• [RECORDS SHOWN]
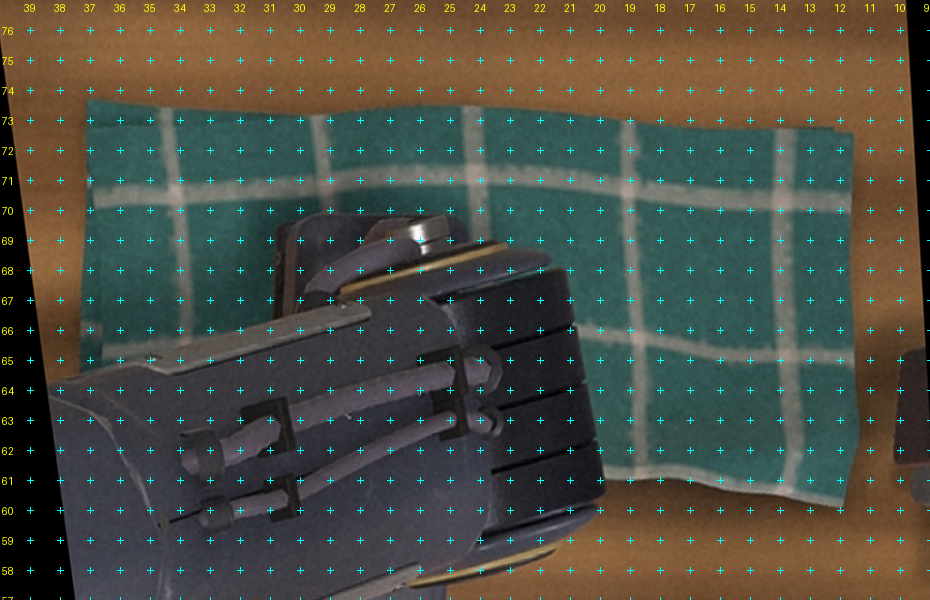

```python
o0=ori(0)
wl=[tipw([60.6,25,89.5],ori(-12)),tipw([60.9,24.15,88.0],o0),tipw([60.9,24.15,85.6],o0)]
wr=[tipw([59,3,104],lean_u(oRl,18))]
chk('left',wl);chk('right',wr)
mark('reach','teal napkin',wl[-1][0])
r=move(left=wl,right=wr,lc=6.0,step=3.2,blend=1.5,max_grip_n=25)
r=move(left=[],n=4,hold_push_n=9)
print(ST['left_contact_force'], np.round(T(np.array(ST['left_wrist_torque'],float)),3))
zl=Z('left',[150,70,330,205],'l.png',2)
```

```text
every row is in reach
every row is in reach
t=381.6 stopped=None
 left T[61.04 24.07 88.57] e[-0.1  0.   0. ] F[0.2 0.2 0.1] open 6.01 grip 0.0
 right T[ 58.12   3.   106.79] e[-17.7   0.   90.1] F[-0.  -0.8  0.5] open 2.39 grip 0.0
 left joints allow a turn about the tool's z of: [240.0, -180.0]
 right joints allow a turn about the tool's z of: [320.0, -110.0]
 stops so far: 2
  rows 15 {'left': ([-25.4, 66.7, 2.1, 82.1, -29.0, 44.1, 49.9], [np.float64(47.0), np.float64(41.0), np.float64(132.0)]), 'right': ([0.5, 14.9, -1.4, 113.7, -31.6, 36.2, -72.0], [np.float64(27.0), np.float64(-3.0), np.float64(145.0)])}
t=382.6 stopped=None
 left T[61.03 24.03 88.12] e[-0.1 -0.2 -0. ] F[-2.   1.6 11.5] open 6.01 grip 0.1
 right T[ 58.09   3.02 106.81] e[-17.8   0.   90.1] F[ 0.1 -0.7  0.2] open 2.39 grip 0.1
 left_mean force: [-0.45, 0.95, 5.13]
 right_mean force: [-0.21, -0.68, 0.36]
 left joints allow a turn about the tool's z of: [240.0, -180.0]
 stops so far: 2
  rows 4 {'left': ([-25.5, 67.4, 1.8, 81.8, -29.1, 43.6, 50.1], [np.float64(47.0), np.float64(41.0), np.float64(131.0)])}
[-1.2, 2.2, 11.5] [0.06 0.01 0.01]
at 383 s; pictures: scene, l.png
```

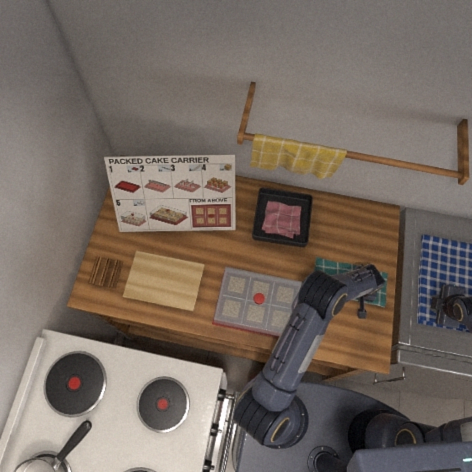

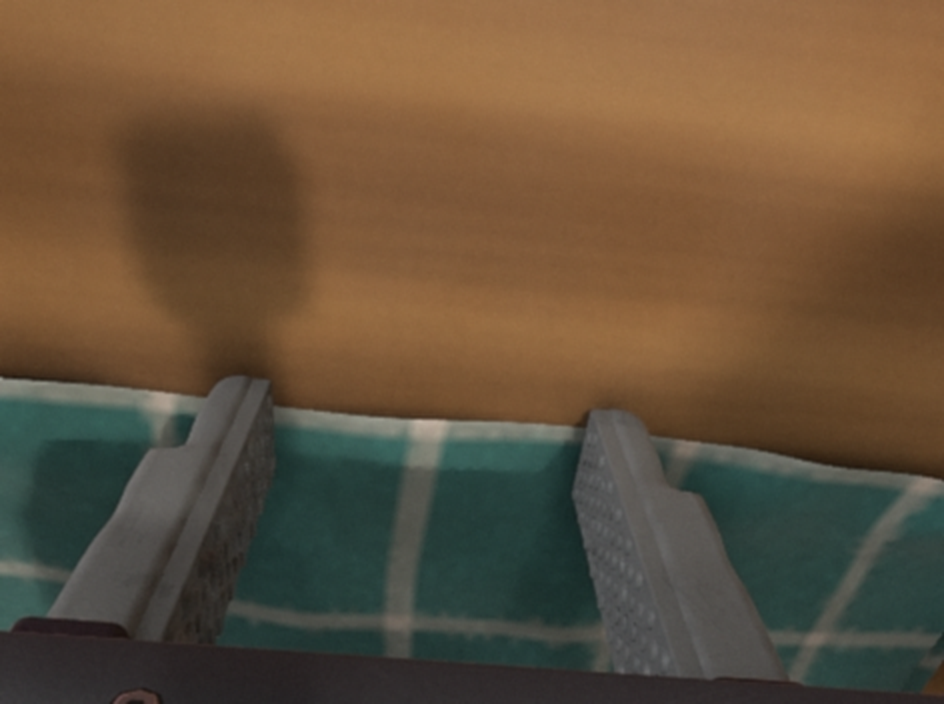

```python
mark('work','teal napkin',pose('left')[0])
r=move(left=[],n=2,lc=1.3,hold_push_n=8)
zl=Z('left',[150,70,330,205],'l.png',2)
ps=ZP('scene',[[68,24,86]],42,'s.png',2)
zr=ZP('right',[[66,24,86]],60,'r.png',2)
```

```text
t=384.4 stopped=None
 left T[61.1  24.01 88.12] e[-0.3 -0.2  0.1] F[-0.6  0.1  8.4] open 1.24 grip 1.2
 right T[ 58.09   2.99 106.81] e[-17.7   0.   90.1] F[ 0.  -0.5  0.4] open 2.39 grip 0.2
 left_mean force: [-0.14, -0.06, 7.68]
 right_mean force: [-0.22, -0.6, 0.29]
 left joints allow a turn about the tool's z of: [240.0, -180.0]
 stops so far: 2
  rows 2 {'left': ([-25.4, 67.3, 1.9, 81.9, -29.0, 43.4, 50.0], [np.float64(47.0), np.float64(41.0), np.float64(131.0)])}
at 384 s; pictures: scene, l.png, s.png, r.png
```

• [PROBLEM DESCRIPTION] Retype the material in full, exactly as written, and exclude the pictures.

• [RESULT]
```python
o0=ori(0)
wl=[tipw([60.6,25,89.5],ori(-12)),tipw([60.9,24.15,88.0],o0),tipw([60.9,24.15,85.6],o0)]
wr=[tipw([59,3,104],lean_u(oRl,18))]
chk('left',wl);chk('right',wr)
mark('reach','teal napkin',wl[-1][0])
r=move(left=wl,right=wr,lc=6.0,step=3.2,blend=1.5,max_grip_n=25)
r=move(left=[],n=4,hold_push_n=9)
print(ST['left_contact_force'], np.round(T(np.array(ST['left_wrist_torque'],float)),3))
zl=Z('left',[150,70,330,205],'l.png',2)
```

```text
every row is in reach
every row is in reach
t=381.6 stopped=None
 left T[61.04 24.07 88.57] e[-0.1  0.   0. ] F[0.2 0.2 0.1] open 6.01 grip 0.0
 right T[ 58.12   3.   106.79] e[-17.7   0.   90.1] F[-0.  -0.8  0.5] open 2.39 grip 0.0
 left joints allow a turn about the tool's z of: [240.0, -180.0]
 right joints allow a turn about the tool's z of: [320.0, -110.0]
 stops so far: 2
  rows 15 {'left': ([-25.4, 66.7, 2.1, 82.1, -29.0, 44.1, 49.9], [np.float64(47.0), np.float64(41.0), np.float64(132.0)]), 'right': ([0.5, 14.9, -1.4, 113.7, -31.6, 36.2, -72.0], [np.float64(27.0), np.float64(-3.0), np.float64(145.0)])}
t=382.6 stopped=None
 left T[61.03 24.03 88.12] e[-0.1 -0.2 -0. ] F[-2.   1.6 11.5] open 6.01 grip 0.1
 right T[ 58.09   3.02 106.81] e[-17.8   0.   90.1] F[ 0.1 -0.7  0.2] open 2.39 grip 0.1
 left_mean force: [-0.45, 0.95, 5.13]
 right_mean force: [-0.21, -0.68, 0.36]
 left joints allow a turn about the tool's z of: [240.0, -180.0]
 stops so far: 2
  rows 4 {'left': ([-25.5, 67.4, 1.8, 81.8, -29.1, 43.6, 50.1], [np.float64(47.0), np.float64(41.0), np.float64(131.0)])}
[-1.2, 2.2, 11.5] [0.06 0.01 0.01]
at 383 s; pictures: scene, l.png
```



```python
mark('work','teal napkin',pose('left')[0])
r=move(left=[],n=2,lc=1.3,hold_push_n=8)
zl=Z('left',[150,70,330,205],'l.png',2)
ps=ZP('scene',[[68,24,86]],42,'s.png',2)
zr=ZP('right',[[66,24,86]],60,'r.png',2)
```

```text
t=384.4 stopped=None
 left T[61.1  24.01 88.12] e[-0.3 -0.2  0.1] F[-0.6  0.1  8.4] open 1.24 grip 1.2
 right T[ 58.09   2.99 106.81] e[-17.7   0.   90.1] F[ 0.  -0.5  0.4] open 2.39 grip 0.2
 left_mean force: [-0.14, -0.06, 7.68]
 right_mean force: [-0.22, -0.6, 0.29]
 left joints allow a turn about the tool's z of: [240.0, -180.0]
 stops so far: 2
  rows 2 {'left': ([-25.4, 67.3, 1.9, 81.9, -29.0, 43.4, 50.0], [np.float64(47.0), np.float64(41.0), np.float64(131.0)])}
at 384 s; pictures: scene, l.png, s.png, r.png
```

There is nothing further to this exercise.